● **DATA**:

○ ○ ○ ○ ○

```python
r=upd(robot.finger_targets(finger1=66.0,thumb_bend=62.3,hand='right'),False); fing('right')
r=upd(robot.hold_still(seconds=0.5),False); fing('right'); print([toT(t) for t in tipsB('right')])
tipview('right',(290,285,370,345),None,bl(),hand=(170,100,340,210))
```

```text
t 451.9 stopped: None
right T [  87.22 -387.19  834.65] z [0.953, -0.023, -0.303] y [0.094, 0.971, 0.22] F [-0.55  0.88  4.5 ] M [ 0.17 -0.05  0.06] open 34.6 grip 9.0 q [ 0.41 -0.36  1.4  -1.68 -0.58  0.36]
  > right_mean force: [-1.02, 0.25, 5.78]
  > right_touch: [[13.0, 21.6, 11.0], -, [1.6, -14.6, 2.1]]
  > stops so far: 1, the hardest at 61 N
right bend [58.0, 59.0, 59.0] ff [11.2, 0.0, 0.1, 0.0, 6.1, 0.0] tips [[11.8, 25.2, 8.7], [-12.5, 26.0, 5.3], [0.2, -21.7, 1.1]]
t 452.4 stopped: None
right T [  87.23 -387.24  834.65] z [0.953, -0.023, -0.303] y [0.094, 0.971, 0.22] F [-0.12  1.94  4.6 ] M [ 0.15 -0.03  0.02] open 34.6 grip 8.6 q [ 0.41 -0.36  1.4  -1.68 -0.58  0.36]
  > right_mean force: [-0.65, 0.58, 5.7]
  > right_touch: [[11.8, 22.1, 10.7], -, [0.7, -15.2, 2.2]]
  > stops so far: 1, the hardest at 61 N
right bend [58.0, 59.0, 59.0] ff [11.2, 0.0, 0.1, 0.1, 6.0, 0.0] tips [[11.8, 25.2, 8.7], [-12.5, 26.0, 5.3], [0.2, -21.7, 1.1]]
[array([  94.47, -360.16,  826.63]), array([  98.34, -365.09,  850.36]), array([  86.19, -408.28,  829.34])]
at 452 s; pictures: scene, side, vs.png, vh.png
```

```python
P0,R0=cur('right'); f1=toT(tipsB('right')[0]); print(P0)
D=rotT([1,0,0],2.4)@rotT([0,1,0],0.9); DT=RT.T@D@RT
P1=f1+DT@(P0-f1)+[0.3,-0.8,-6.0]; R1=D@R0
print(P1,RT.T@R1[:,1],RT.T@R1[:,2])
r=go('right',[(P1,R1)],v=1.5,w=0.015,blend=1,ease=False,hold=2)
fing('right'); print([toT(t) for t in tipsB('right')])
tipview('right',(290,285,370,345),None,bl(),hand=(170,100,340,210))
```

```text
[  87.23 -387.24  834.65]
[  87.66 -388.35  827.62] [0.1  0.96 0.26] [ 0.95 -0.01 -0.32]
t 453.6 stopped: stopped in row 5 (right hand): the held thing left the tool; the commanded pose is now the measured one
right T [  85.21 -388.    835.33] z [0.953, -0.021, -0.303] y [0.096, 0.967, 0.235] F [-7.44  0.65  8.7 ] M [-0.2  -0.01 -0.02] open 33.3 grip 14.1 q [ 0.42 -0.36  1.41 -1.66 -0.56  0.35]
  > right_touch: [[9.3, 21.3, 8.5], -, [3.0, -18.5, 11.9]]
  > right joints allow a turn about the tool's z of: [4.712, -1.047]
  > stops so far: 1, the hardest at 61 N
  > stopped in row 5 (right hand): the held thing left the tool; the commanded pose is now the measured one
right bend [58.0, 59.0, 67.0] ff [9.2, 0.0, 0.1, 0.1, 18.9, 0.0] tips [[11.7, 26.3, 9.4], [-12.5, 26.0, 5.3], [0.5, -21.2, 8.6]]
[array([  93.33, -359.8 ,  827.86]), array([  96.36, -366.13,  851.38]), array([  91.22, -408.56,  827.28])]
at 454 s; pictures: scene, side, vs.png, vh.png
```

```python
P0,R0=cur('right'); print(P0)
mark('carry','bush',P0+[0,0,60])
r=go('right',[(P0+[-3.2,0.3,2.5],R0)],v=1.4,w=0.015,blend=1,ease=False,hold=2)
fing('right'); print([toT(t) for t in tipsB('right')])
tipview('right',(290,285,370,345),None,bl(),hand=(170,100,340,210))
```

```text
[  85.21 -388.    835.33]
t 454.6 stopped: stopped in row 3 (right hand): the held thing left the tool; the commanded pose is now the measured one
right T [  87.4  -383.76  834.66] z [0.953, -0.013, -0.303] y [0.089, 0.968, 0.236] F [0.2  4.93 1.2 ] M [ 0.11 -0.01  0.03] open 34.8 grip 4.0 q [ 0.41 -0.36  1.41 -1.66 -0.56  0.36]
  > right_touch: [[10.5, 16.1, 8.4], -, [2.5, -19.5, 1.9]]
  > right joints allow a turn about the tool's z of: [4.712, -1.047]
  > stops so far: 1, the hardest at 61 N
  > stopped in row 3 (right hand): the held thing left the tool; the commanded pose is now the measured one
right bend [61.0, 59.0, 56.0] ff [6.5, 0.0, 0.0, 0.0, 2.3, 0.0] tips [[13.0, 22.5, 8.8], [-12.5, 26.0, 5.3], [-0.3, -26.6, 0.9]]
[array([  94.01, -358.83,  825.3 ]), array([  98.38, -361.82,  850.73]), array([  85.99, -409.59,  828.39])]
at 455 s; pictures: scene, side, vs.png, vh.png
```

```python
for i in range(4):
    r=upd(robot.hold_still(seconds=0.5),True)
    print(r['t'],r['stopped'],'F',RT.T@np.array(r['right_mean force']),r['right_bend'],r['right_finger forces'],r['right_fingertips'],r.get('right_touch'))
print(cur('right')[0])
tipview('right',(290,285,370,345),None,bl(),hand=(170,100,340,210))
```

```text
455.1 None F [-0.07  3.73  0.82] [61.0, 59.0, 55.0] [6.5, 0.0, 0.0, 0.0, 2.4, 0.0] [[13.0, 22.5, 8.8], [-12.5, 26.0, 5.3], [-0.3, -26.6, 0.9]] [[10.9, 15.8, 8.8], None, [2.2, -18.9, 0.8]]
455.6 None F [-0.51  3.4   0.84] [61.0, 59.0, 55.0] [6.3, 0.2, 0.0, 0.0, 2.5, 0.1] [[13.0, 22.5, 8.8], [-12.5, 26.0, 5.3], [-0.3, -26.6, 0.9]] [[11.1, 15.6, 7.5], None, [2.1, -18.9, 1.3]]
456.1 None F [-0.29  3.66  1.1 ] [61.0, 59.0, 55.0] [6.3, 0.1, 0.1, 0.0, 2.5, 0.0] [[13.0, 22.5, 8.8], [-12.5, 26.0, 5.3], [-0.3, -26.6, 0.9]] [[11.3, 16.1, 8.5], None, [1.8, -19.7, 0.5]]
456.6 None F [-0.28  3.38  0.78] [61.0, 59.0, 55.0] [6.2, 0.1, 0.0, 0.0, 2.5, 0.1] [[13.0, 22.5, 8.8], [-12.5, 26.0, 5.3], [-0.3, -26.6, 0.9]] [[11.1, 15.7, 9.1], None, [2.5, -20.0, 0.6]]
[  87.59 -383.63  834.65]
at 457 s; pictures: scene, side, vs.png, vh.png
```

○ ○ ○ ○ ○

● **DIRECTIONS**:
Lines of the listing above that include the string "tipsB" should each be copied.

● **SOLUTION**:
r=upd(robot.hold_still(seconds=0.5),False); fing('right'); print([toT(t) for t in tipsB('right')])
P0,R0=cur('right'); f1=toT(tipsB('right')[0]); print(P0)
fing('right'); print([toT(t) for t in tipsB('right')])
fing('right'); print([toT(t) for t in tipsB('right')])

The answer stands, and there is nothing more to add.